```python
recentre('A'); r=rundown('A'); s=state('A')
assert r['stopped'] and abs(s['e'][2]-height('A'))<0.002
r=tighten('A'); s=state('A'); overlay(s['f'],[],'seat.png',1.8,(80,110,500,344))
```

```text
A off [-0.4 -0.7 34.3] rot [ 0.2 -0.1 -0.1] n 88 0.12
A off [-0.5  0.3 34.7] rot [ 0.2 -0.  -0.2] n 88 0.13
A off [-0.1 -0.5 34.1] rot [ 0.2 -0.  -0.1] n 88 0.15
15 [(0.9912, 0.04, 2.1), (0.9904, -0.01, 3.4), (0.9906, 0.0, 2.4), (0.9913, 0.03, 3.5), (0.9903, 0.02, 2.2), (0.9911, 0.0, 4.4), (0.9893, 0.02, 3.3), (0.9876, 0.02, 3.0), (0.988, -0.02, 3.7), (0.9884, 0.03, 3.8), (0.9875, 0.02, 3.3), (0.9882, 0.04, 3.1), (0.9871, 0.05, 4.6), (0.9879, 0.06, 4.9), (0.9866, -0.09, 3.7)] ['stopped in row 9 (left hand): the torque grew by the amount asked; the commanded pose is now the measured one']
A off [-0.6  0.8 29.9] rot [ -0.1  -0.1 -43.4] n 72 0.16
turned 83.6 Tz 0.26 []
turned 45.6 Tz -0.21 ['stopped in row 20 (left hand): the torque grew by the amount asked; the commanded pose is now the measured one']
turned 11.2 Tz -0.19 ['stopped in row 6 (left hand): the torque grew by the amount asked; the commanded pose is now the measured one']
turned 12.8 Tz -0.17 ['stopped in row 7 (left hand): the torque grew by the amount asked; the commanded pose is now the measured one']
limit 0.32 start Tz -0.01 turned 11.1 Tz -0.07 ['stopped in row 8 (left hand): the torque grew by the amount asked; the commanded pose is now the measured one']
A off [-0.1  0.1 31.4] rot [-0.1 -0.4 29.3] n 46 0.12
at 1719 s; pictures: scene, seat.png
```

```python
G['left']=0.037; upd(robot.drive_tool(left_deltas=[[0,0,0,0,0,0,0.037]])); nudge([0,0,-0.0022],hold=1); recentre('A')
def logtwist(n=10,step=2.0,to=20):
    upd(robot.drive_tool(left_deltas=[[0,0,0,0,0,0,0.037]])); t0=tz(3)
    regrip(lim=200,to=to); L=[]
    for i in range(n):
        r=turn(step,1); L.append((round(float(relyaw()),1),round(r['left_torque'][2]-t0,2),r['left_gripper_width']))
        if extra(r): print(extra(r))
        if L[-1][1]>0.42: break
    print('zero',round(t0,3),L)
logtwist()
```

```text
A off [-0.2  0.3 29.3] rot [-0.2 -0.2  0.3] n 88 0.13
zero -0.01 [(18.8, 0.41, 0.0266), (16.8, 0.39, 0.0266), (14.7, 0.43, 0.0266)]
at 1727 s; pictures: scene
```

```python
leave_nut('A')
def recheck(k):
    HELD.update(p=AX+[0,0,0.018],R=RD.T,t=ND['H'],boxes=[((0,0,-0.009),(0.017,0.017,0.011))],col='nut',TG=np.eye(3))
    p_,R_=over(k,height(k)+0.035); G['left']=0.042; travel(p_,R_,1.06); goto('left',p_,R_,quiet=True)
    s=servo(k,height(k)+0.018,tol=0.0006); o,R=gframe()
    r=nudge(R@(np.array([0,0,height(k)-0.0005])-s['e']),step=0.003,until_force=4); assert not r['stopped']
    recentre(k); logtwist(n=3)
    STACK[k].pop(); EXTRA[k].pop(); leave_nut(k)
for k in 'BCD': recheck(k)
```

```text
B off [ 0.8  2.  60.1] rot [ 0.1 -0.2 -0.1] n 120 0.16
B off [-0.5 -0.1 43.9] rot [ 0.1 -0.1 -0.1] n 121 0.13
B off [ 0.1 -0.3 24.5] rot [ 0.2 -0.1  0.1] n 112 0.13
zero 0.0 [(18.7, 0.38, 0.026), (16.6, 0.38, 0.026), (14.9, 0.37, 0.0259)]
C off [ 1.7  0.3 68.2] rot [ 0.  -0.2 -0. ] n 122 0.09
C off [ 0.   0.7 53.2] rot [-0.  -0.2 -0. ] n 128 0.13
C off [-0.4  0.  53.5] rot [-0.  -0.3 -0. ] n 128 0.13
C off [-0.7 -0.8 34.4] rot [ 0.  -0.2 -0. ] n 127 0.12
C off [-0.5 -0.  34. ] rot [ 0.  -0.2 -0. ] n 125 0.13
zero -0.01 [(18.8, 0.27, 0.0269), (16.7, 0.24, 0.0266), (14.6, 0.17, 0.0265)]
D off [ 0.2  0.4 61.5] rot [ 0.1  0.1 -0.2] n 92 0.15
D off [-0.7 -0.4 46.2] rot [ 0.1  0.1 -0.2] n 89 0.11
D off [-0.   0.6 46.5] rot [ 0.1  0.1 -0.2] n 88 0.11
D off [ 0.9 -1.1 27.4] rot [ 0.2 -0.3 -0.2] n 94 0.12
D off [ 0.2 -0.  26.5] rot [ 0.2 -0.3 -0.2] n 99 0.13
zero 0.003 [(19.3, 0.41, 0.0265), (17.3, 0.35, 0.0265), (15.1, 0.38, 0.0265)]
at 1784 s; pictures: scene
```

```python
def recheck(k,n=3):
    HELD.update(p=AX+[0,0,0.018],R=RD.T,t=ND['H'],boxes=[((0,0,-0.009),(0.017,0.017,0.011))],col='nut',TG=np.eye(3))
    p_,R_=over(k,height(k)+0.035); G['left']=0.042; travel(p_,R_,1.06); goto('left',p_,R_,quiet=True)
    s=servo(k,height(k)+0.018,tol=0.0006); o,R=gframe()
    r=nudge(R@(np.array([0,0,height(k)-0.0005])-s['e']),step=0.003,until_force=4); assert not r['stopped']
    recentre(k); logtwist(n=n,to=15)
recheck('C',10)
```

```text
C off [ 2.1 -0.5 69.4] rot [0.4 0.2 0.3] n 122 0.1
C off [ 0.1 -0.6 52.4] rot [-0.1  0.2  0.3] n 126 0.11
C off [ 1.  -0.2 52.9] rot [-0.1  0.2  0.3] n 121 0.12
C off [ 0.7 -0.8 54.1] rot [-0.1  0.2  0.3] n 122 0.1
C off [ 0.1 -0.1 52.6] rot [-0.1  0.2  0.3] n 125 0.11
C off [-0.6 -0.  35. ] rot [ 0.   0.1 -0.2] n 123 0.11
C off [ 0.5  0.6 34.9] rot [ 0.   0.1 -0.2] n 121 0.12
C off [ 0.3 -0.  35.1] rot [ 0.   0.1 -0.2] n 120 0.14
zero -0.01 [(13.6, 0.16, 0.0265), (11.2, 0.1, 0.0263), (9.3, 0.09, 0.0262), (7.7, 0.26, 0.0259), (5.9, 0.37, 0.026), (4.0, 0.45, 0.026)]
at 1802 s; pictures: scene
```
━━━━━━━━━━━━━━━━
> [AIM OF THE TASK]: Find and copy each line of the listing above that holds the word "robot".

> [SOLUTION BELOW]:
G['left']=0.037; upd(robot.drive_tool(left_deltas=[[0,0,0,0,0,0,0.037]])); nudge([0,0,-0.0022],hold=1); recentre('A')
    upd(robot.drive_tool(left_deltas=[[0,0,0,0,0,0,0.037]])); t0=tz(3)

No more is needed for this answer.